COM & CORBA


Adapting Automation Arrays to the Standard vector Interface

Andrei Alexandrescu

STL can be extended in remarkable ways. Sometimes you can even lie about what's inside a container, and to good advantage.


Introduction

One of the great benefits of distributed object systems like COM and CORBA derives from their use of standard binary protocols and formats. It is these binary standards that enable us to use multiple languages in large applications. We can use the most suitable language for each part of the system. A project I was recently involved in, for instance, sported a three-tiered architecture using VB (Visual Basic) for the GUI, MS SQL Server for database access, and C++ for number crunching, all using the COM standard for communication (a quite common scenario).

Efficient data transfer is often very important in such applications. In our case, we needed to pass large two-dimensional matrices between various parts of the system. We chose Microsoft's Automation array format (known as SAFEARRAY) because it is a standard data type that's automatically marshaled between COM objects (in addition to being easy to manipulate from within VB). This article describes a complete, type-safe C++ wrapper for the Automation array API. This wrapper implements the std::vector interface as described in the Standard C++ Library, yet fully preserves the binary format of the Automation structure.

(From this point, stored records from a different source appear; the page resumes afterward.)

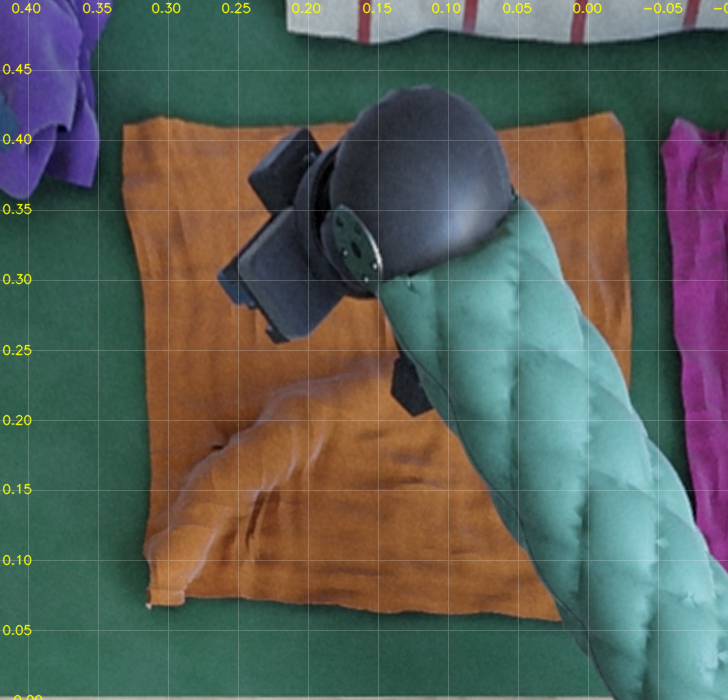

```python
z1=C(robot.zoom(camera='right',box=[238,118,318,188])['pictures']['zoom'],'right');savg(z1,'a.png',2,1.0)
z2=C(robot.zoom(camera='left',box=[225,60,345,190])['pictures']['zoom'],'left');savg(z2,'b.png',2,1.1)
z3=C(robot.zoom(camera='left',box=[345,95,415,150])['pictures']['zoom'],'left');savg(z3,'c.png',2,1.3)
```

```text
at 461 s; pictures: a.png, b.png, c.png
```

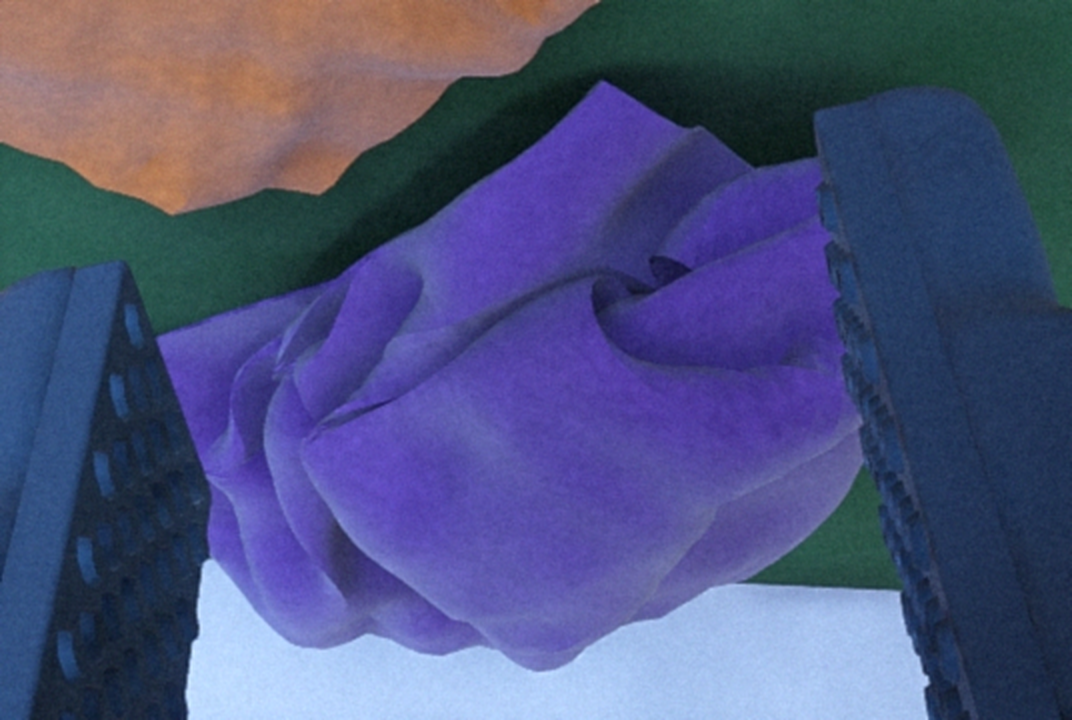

By preserving Automation's binary format, the implementation avoids costly format conversions while hiding the intricate SAFEARRAY API under elegant std::vector semantics. This wrapper helped us boost our productivity significantly. We could typically implement a business rule with only half the lines of code we would have needed using the raw SAFEARRAY API. Moreover, the code became much easier to follow, and all without a loss in efficiency — in fact, a slight gain was observed.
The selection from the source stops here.